Patients affected by Fabry disease may also develop hypertension due to a direct renal damage 8 caused by the accumulation of glycolipids within the tubular epithelial cells and the podocytes, leading to tubular atrophy, interstitial fibrosis and segmental and global glomerulosclerosis 35.
It has long been accepted the concept that renal impairment and hypertension are closely associated 36. Sustained and untreated high blood pressure values hasten the progression of kidney disease and, in turn, renal damage is clearly related to the development of hypertension 37.

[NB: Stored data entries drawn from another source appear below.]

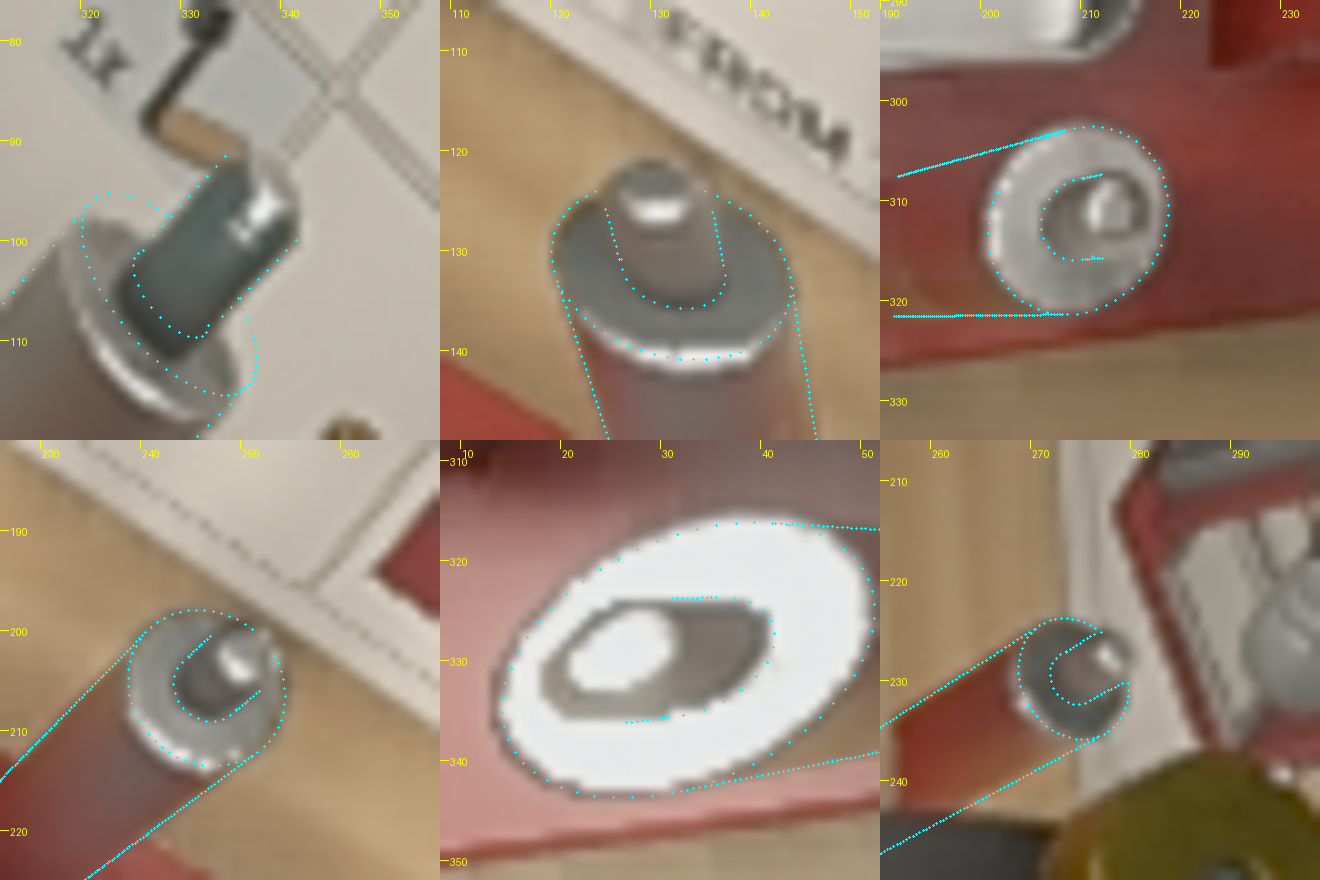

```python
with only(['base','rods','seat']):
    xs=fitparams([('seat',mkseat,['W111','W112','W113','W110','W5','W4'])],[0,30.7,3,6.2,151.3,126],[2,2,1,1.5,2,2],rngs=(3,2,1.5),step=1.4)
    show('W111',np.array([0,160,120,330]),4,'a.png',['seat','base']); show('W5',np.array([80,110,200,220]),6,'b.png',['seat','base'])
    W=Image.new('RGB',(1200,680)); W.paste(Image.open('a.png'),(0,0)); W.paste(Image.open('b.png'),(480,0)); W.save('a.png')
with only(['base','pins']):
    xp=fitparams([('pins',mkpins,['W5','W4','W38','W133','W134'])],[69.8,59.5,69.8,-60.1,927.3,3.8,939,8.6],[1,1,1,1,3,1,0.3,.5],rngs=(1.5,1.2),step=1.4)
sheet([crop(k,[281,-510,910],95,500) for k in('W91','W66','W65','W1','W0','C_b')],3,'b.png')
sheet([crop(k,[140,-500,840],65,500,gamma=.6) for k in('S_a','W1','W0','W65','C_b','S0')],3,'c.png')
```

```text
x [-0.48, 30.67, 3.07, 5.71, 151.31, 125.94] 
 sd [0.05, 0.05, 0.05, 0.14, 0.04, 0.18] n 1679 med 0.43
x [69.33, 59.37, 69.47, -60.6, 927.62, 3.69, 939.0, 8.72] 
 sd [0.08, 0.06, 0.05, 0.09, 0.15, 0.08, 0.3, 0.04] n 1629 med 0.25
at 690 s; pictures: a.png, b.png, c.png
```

Another theory speculates that hypertension may be a process unrelated to Fabry disease, such as in the case of essential hypertension 12. Additionally, kidney biopsy reports have shown concomitant renal diseases causing hypertension that may co-exist with Fabry disease (e.g. focal and segmental glomerular sclerosis, membranous or IgA nephropathy) 38–41.
However, we can speculate that glycolipids accumulation may also affect the autonomic nervous system causing an impairment of the arterial baroreflex function 42, leading to an altered blood pressure regulation, with possible orthostatic hypotension and predisposition to syncope 9 even if we did not diagnosed any orthostatic hypotension in our patients.
The purpose of a close blood pressure control in AFD population is important to reduce cardiovascular events and progressive deterioration of renal function.
We recommend the inclusion of ABPM for a reliable monitoring of BP in routine follow-up of AFD patients. Other studies in CKD patients confirm that the routine office BP measurements provide imprecise reflection of the actual BP load 25,43 as recommended by the ESC-ESH Guidelines 2018 44.
The limitations of our study are the small sample size of the population analysed and the higher prevalence of women compared to men. It is important to underline also the lack in the analysis of the patients eating habits, the sodium intake and natriuresis. Enlisting a control group of non-AFD patients would have helped to better develop the analysis.
The strength of the study are the accurate characterization of the patients and the meticulous BP monitoring according to current guidelines.